Does my resistance to unconventional ideas such as these represent a failure of imagination?  Or am I just doing my job?  I want to explore this idea with our commission playwrights:  Won’t you please tell us about a time when your "challenging" and "unconventional" experiment never made it to the stage because some director or producer shut you down?  What happened next?  And who was right?"




5 comments:

joshcon80 said...

I'm a producer and a playwright, so I think I might have some insight here. Kyle is both right and wrong.

He's right to be wary. The hip playwriting MFAs have ushered impossible stage directions in, and they are often used by lazy playwrights. "This is what I want to happen so just figure it out."

That said, I'm a playwright who uses "impossible" stage directions sometimes. BUT- and this is a big but- I would never, ever write something that I didn't have an idea how I'd stage. So when I write, "Linda falls and falls and falls into a machine where gears and cogs rip her limb from limb" I know exactly how I would stage it if a producer asked me.

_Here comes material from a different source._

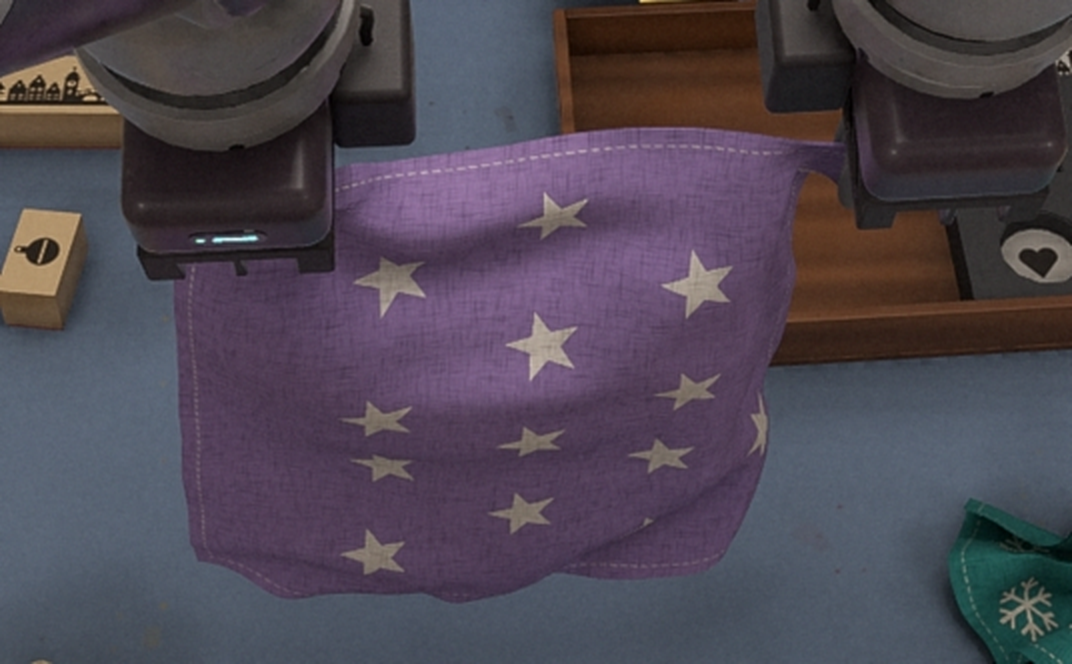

But, yeah, I roll my eyes in playwriting groups when somebody reads a play that's actually a screenplay. That shit is annoying.

Freeman said...

Good distinction between "being wary of" and having a general resistance to something. I do find the trend towards flippant stage directions is a bit too precious for my taste - there times when I find it literally condescending to the reader/potential producer to read "Use your imagination!" or other such reminders/encouragements. Not to mention the "They become trees, then birds, then cards, then mummies" type of thing.

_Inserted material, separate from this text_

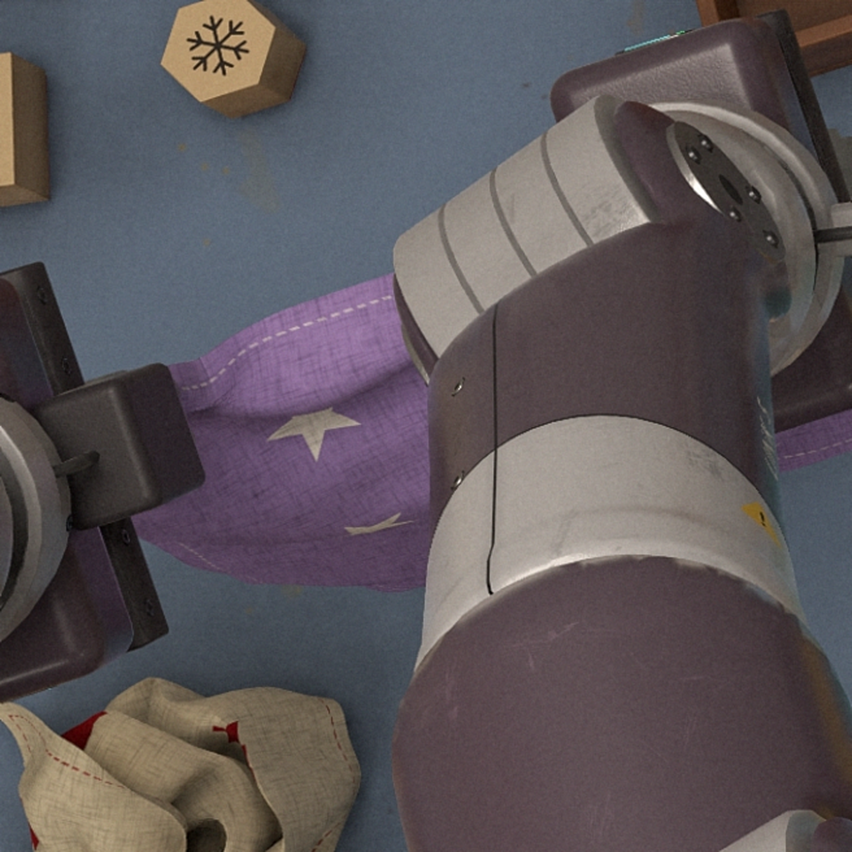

Then again, does anyone want to encourage playwrights to write with an eye on the budget? Is that, really, where their minds should be?

joshcon80 said...

I've also written stage directions where I said, basically, "It'd be nice if this could happen," with an eye toward budget.

In The Sluts of Sutton Drive there's a stage direction that says something like, "We hear a motorcycle parking outside and then Will enters, but if budget allows it would be hilarious if Will could enter ON the motorcycle."

Freeman said...

It sounds like having been a producer informs your stage directions.

I always say too little in stage directions myself. Because nothing happens in my plays. It's sort of my thing.

RLewis said...

"impossible ideas" are a big part of what makes theater so great to be part of. I'm not sure if they say as much about the playwright as they do about the director's lack of creativity.